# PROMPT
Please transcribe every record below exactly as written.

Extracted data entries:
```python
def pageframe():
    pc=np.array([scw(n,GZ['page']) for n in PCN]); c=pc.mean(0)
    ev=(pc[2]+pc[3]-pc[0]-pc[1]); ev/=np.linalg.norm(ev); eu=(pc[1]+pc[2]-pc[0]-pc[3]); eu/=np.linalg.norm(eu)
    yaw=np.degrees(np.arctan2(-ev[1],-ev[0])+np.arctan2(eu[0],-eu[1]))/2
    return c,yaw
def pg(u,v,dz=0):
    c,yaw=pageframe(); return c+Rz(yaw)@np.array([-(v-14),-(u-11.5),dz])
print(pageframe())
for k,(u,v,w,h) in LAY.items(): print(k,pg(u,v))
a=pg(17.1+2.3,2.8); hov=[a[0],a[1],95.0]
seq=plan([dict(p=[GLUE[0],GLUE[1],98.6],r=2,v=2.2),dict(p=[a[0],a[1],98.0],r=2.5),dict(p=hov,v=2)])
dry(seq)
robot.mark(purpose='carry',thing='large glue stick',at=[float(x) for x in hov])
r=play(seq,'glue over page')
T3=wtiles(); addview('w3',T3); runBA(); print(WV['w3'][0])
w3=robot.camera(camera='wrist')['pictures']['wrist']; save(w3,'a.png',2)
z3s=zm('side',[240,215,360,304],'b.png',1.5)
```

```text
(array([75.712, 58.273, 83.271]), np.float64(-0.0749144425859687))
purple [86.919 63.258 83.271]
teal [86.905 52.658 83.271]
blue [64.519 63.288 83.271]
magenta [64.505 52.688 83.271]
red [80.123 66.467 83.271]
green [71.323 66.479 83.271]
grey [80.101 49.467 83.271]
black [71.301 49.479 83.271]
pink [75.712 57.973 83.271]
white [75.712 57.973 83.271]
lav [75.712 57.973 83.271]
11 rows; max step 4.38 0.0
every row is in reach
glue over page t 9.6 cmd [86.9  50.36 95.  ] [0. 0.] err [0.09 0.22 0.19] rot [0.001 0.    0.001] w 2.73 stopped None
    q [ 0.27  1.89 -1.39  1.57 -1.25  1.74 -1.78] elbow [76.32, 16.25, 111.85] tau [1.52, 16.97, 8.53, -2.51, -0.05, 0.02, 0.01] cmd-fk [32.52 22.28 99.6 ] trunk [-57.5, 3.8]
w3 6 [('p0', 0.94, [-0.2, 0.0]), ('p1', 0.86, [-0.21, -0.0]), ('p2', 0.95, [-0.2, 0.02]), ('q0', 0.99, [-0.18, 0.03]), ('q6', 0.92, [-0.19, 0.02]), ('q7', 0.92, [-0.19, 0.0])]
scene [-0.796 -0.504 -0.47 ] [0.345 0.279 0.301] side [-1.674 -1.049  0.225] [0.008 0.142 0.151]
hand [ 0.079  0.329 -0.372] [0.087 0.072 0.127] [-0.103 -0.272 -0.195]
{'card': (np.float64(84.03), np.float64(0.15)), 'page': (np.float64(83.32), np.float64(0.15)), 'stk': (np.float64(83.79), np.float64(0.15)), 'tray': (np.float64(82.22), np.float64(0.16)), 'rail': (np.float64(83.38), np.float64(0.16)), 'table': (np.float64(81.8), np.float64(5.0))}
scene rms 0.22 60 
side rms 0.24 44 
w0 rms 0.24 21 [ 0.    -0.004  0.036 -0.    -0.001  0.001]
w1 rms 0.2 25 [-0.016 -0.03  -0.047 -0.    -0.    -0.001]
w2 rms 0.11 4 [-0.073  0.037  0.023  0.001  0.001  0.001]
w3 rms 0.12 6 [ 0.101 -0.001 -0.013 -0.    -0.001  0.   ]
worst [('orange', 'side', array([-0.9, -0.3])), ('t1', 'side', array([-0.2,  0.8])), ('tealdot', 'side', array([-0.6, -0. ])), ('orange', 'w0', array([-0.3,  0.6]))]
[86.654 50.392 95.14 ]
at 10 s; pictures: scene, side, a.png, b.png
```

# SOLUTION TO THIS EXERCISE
```python
def pageframe():
    pc=np.array([scw(n,GZ['page']) for n in PCN]); c=pc.mean(0)
    ev=(pc[2]+pc[3]-pc[0]-pc[1]); ev/=np.linalg.norm(ev); eu=(pc[1]+pc[2]-pc[0]-pc[3]); eu/=np.linalg.norm(eu)
    yaw=np.degrees(np.arctan2(-ev[1],-ev[0])+np.arctan2(eu[0],-eu[1]))/2
    return c,yaw
def pg(u,v,dz=0):
    c,yaw=pageframe(); return c+Rz(yaw)@np.array([-(v-14),-(u-11.5),dz])
print(pageframe())
for k,(u,v,w,h) in LAY.items(): print(k,pg(u,v))
a=pg(17.1+2.3,2.8); hov=[a[0],a[1],95.0]
seq=plan([dict(p=[GLUE[0],GLUE[1],98.6],r=2,v=2.2),dict(p=[a[0],a[1],98.0],r=2.5),dict(p=hov,v=2)])
dry(seq)
robot.mark(purpose='carry',thing='large glue stick',at=[float(x) for x in hov])
r=play(seq,'glue over page')
T3=wtiles(); addview('w3',T3); runBA(); print(WV['w3'][0])
w3=robot.camera(camera='wrist')['pictures']['wrist']; save(w3,'a.png',2)
z3s=zm('side',[240,215,360,304],'b.png',1.5)
```

```text
(array([75.712, 58.273, 83.271]), np.float64(-0.0749144425859687))
purple [86.919 63.258 83.271]
teal [86.905 52.658 83.271]
blue [64.519 63.288 83.271]
magenta [64.505 52.688 83.271]
red [80.123 66.467 83.271]
green [71.323 66.479 83.271]
grey [80.101 49.467 83.271]
black [71.301 49.479 83.271]
pink [75.712 57.973 83.271]
white [75.712 57.973 83.271]
lav [75.712 57.973 83.271]
11 rows; max step 4.38 0.0
every row is in reach
glue over page t 9.6 cmd [86.9  50.36 95.  ] [0. 0.] err [0.09 0.22 0.19] rot [0.001 0.    0.001] w 2.73 stopped None
    q [ 0.27  1.89 -1.39  1.57 -1.25  1.74 -1.78] elbow [76.32, 16.25, 111.85] tau [1.52, 16.97, 8.53, -2.51, -0.05, 0.02, 0.01] cmd-fk [32.52 22.28 99.6 ] trunk [-57.5, 3.8]
w3 6 [('p0', 0.94, [-0.2, 0.0]), ('p1', 0.86, [-0.21, -0.0]), ('p2', 0.95, [-0.2, 0.02]), ('q0', 0.99, [-0.18, 0.03]), ('q6', 0.92, [-0.19, 0.02]), ('q7', 0.92, [-0.19, 0.0])]
scene [-0.796 -0.504 -0.47 ] [0.345 0.279 0.301] side [-1.674 -1.049  0.225] [0.008 0.142 0.151]
hand [ 0.079  0.329 -0.372] [0.087 0.072 0.127] [-0.103 -0.272 -0.195]
{'card': (np.float64(84.03), np.float64(0.15)), 'page': (np.float64(83.32), np.float64(0.15)), 'stk': (np.float64(83.79), np.float64(0.15)), 'tray': (np.float64(82.22), np.float64(0.16)), 'rail': (np.float64(83.38), np.float64(0.16)), 'table': (np.float64(81.8), np.float64(5.0))}
scene rms 0.22 60 
side rms 0.24 44 
w0 rms 0.24 21 [ 0.    -0.004  0.036 -0.    -0.001  0.001]
w1 rms 0.2 25 [-0.016 -0.03  -0.047 -0.    -0.    -0.001]
w2 rms 0.11 4 [-0.073  0.037  0.023  0.001  0.001  0.001]
w3 rms 0.12 6 [ 0.101 -0.001 -0.013 -0.    -0.001  0.   ]
worst [('orange', 'side', array([-0.9, -0.3])), ('t1', 'side', array([-0.2,  0.8])), ('tealdot', 'side', array([-0.6, -0. ])), ('orange', 'w0', array([-0.3,  0.6]))]
[86.654 50.392 95.14 ]
at 10 s; pictures: scene, side, a.png, b.png
```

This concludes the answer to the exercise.